Лапа Карлсона схватила очередной нож – и вогнала его в мишень, висевшую над стойкой с дисками. Бздын-н! Золотарь спиной чувствовал, как напряжение отпускает толстяка. Чуть-чуть, так, чтобы не хлынуть через край.
"Мы тут все психи. Я никуда отсюда не уйду…"
Вернулась Шиза, благоухая чесноком. У обоих мужчин заурчало в животах. Если Шиза и производила впечатление на сильный пол, то большей частью гастрономическое. И то – стараниями бабы Нели.
– Эй, Золотарь, – бросила она. – Тебя Чистильщик зовет.
– Откуда дровишки?
– Он мне на мобилу набрал. Говорит, ты трубку не берешь.
Золотарь вытащил мобильник из кармана. Так и есть, "все сигналы отключены". Вчера в кино выставил – и забыл…
3
Зачем я понадобился Чистильщику? Обычно он зовет Карлсона. Реже – Умата или Шизу. О чем они беседуют в горних высях, одному богу известно. Гордись, брат! Сподобился. Сейчас орден вручат: «Почетному ассенизатору», с алмазами и бантами.
Или чертей вставят.
Семь ступенек. Лестничная площадка.
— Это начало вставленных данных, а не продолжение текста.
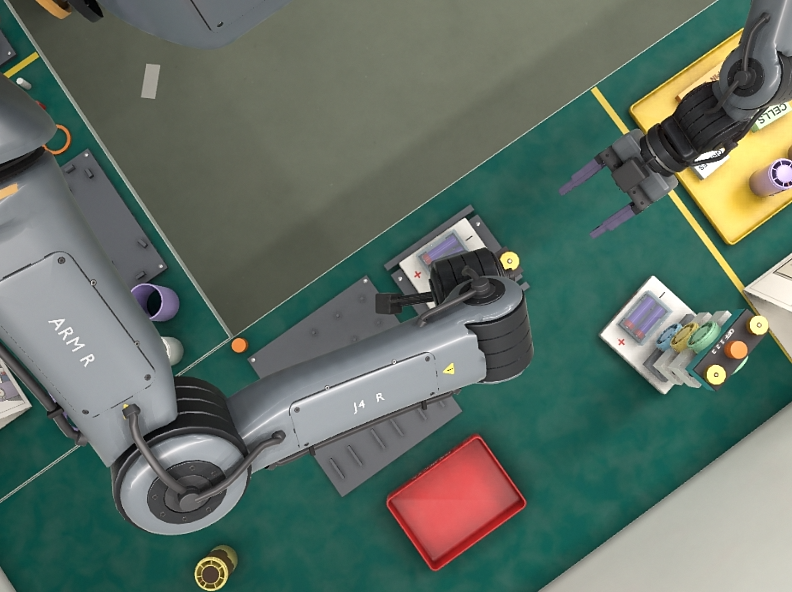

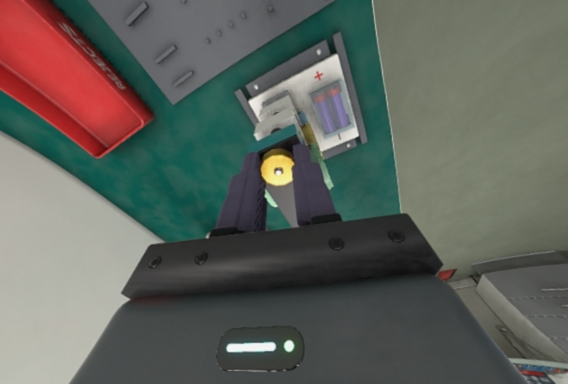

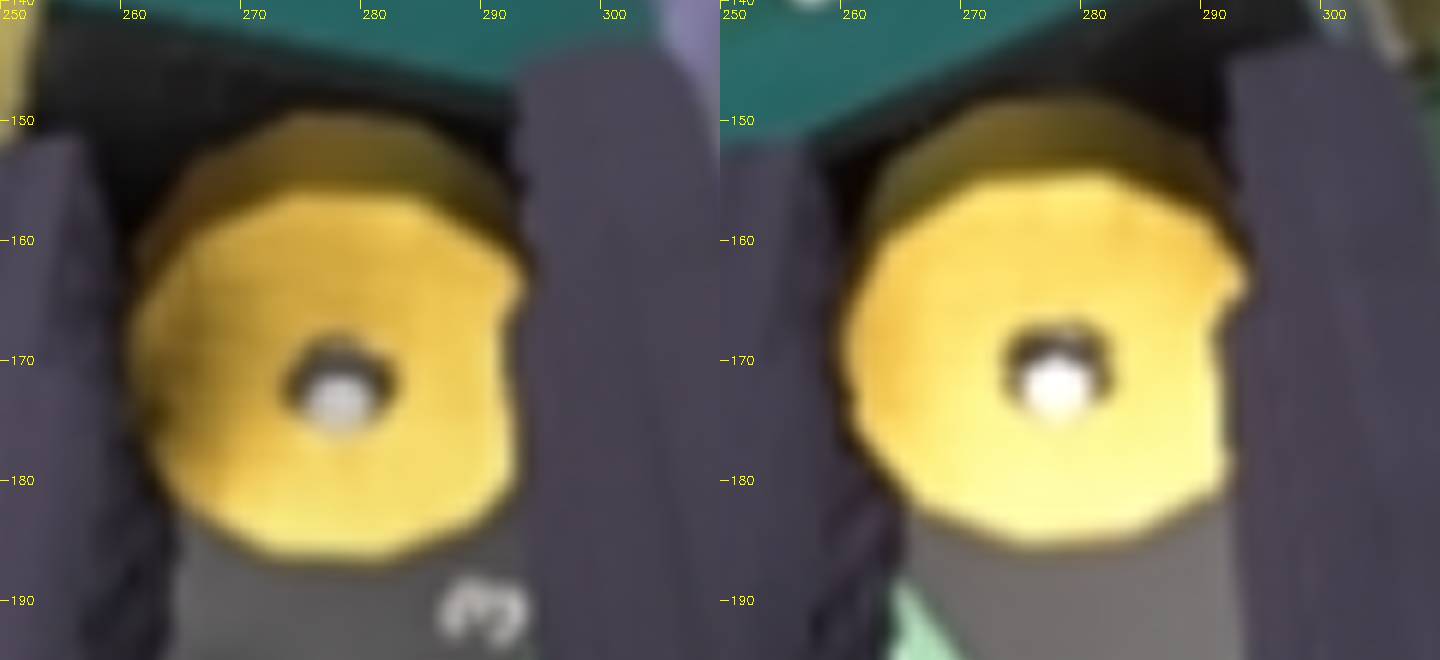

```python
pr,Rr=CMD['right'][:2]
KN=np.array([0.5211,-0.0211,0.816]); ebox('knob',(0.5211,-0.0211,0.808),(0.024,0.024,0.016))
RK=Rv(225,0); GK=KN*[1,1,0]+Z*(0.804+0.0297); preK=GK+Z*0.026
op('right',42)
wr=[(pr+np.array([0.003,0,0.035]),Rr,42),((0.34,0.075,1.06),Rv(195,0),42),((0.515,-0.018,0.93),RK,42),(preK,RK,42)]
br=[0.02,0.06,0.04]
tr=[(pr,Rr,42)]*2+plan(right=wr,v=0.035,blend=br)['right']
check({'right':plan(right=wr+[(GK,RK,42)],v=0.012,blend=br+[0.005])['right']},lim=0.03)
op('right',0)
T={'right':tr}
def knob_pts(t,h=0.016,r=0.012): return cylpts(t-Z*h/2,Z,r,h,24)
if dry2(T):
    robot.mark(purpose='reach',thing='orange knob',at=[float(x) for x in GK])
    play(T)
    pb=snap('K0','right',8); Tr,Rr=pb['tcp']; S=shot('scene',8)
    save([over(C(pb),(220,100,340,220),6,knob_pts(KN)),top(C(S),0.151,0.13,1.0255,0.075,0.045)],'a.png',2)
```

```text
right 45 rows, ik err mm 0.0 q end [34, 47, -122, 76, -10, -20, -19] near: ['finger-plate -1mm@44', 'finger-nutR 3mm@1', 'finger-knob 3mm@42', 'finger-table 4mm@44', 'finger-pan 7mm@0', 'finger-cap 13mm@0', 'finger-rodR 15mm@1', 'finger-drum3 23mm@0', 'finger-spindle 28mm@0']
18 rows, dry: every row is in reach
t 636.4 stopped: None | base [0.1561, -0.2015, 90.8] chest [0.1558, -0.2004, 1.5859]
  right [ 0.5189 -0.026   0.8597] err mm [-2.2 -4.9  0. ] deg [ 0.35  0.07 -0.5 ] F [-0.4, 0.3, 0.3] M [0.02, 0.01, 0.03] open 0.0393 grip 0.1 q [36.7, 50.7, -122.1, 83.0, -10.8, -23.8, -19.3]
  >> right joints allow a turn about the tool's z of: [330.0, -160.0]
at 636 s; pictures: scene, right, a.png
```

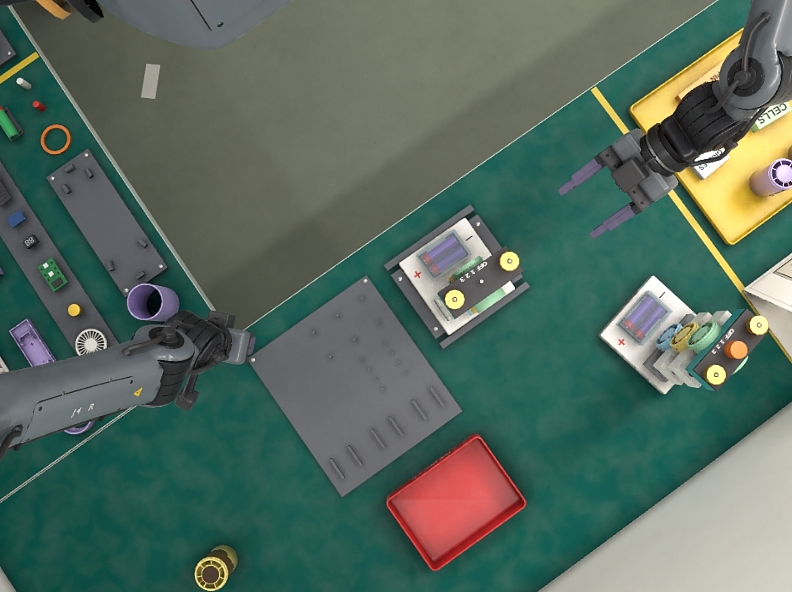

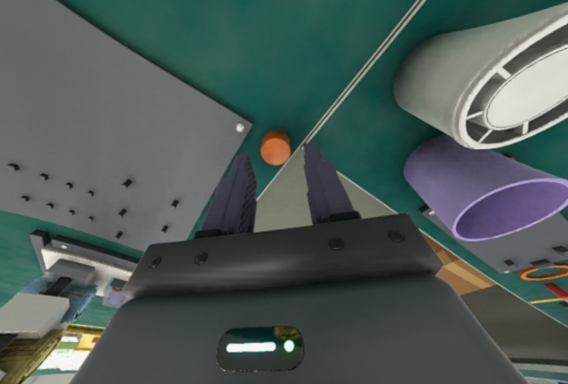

У окна, выходящего во двор, притулилась "пепельница глобалиста" – урна, выкраденная с трамвайной остановки. Их там две было. Зачем столько? Над урной – распечатка: "Место для курения". Умат, остряк, откорректировал красным маркером: "Место для киряния". В подтверждение правки рядом с урной примостились пустые бутылки: из-под пива и джин-тоника.
Зато "бычков" на лестнице нет. Народ исправно кидает их в урну. Выходит, мы с Карлсоном не зря старались!
Еще семь ступенек.
Дверь приоткрыта. Чистильщик предупредителен, как бес. Когда в конце рабочего дня мы собираемся в "студии" на ритуальное чаепитие, дверь отперта заранее. Сам же Чистильщик спуск-подъем осуществляет через люк. Облапит шест, и хоть вниз, хоть вверх – чап-чап, таракан-переросток. Привет, Кафка! Я тоже пробовал. И Шиза пробовала, и Умат… Вниз – без проблем. А наверх – скользкий, зараза!
Спортсмен, вот и выпендривается…
– Дверь не закрывайте! – доносится из глубины квартиры. – Мне новую систему поставили, хочу испытать.